A beleza de As Aventuras de Pi está não somente no seu visual deslumbrante, com fotografia e efeitos visuais impecáveis, mas também na forma com que a ambiguidade do desfecho faz com o que o espectador reflita não sobre o filme, e sim sobre si próprio. O que se tira do filme é baseado no que se é.

Há quem argumente a inexistência da ambiguidade: a narração da segunda versão da história, a mais realista, é tão sentimental e objetiva (e a nossa racionalidade é tão grande) que a reação normal é ceder e simplesmente acreditar nela. Mas, Pi, para satisfazer os funcionários da seguradora, diz que então contou "outra história". Não "o que aconteceu". A natureza fantasiosa do visual de várias sequências do barco também põe em cheque a veracidade do relato, mas o filme é homogêneo em toda sua projeção com este ar de "livro infantil". As supostas cenas imaginárias não destoam. E poderia um menino ter conseguido detalhes tão ricos de uma vida num barco com um tigre somente através de sua imaginação?

Mas, mais importante que aceitar uma ou outra história como real é entender o seu propósito. E isto não está contido no filme: vem das crenças e da experiência de vida de cada um.


Limitado ao meu próprio histórico e à noção de como outras pessoas que conheço pensam, acredito que o filme claramente abre espaço para quatro interpretações diferentes. Certamente existem outras, mas, de uma forma bem sucinta, são estas que consegui vislumbrar:

a) A segunda história é a real. Porém, a primeira tem um motivo nobre de existir. É comum e válido uma pessoa fantasiar sobre uma experiência traumatizante, para esquecê-la ou superá-la. Algumas pessoas buscam conforto e respostas na psicologia, nos laços familiares, nos amigos, na ciência enquanto outras na fé e em religião. O importante é se redimir, não propagar o mal e levar uma vida honesta, justa. Que bem faz divulgar e remoer os horrores de determinados acontecimentos?

b) A segunda história é a real. A primeira existe para mostrar que a religião não representa fielmente a realidade e propositalmente distorce os acontecimentos para tentar comprovar e exaltar a existência do que prega. Como suas histórias são mais fáceis de digerir, a sociedade acaba se apegando facilmente.

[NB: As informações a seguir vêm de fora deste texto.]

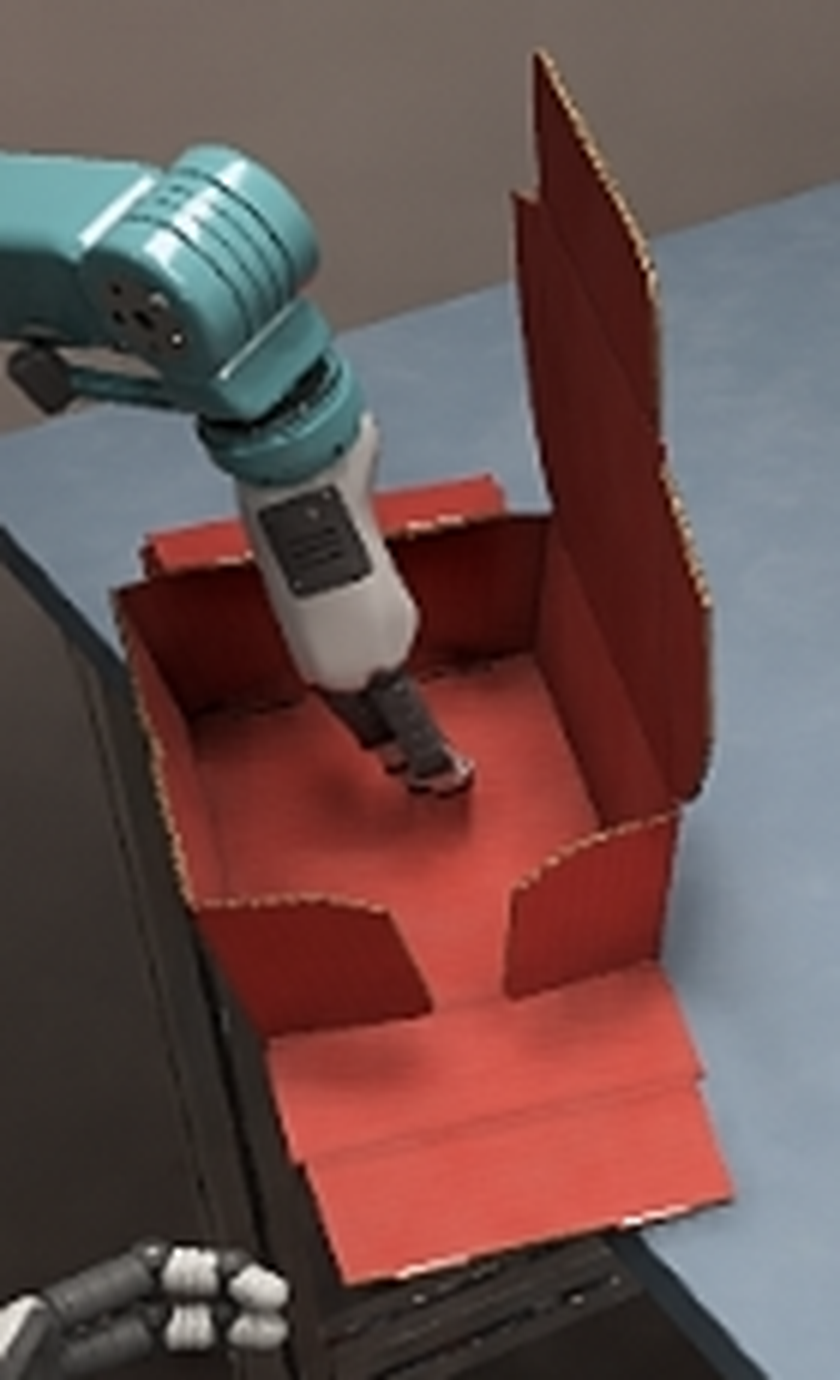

c) A segunda história é a real. Mas, a primeira história é a que precisa ser contada. Nossos livros religiosos foram escritos por homens, falhos por natureza, e estão mais para parábolas recheadas de simbolismos do que relatos históricos fiéis. Certamente muita coisa se transformou ao longo do tempo, através de traduções e outras intervenções do próprio homem. Mas isto não é motivo de desmerecimento. Este é o plano divino. As histórias precisam ser contadas daquela forma para despertar os sentimentos corretos e desencadear os acontecimentos certos. As mudanças nas histórias vêm por intercessão divina. "-Qual história você prefere? -A primeira, do tigre. -Deus também."

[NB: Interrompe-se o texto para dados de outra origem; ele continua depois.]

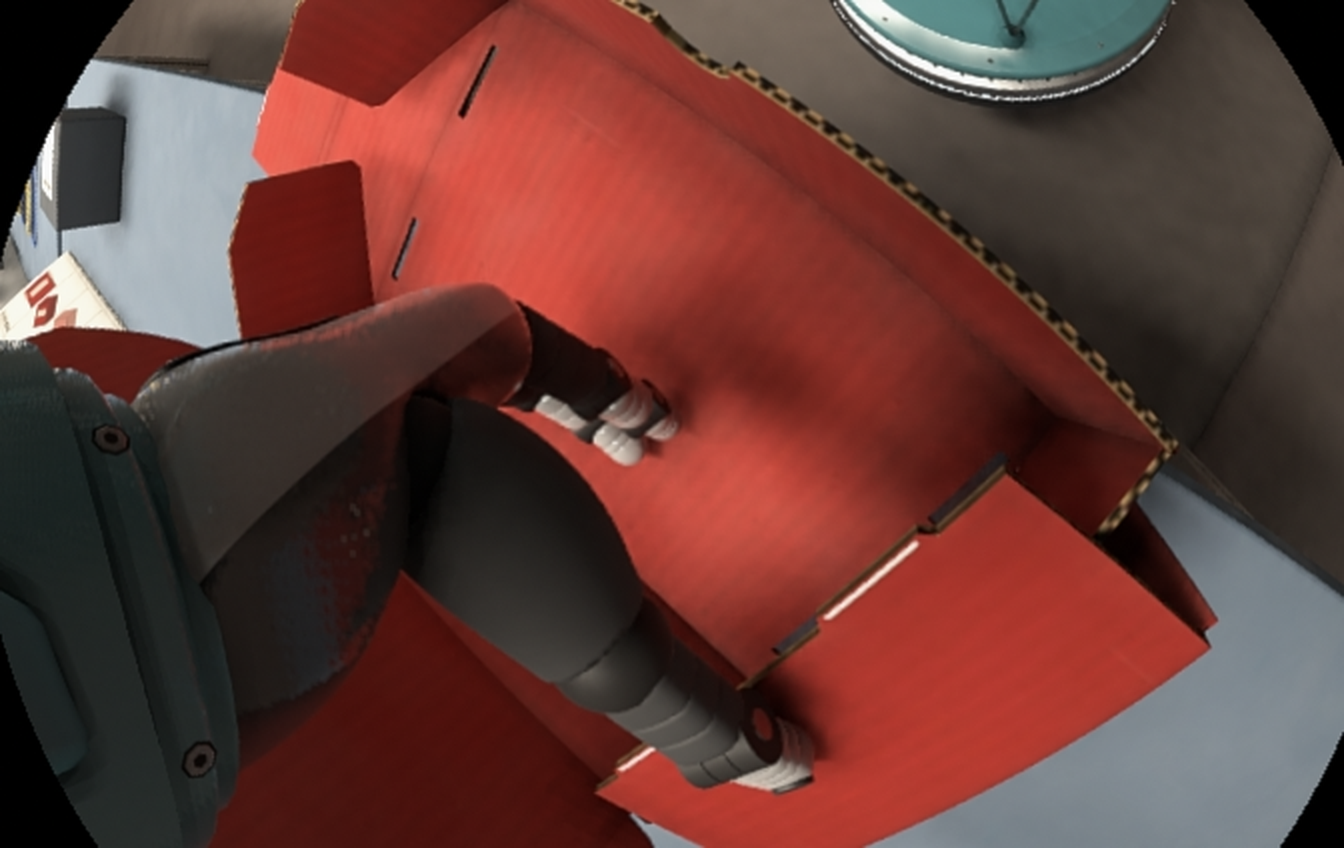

d) A primeira história é a real. Pode-se argumentar que parte do que foi visto pelo menino poderia ser alucinação, por insolação, fome, solidão, o que for. Mas, isto nem é necessário. Para Deus nada é impossível. O que aconteceu com Pi nada mais é do que um relato, dentre os inúmeros registrados e não registrados, das manifestações de Deus. O filme enaltece a fé e mostra quão difícil é para muitas pessoas simplesmente acreditarem nela só através de depoimentos.

Minha interpretação pessoal é uma dessas quatro e estou satisfeito.
Com o filme e com minha percepção da vida.

"-Então a história tem um final feliz?
 -Depende de você. A história agora é sua."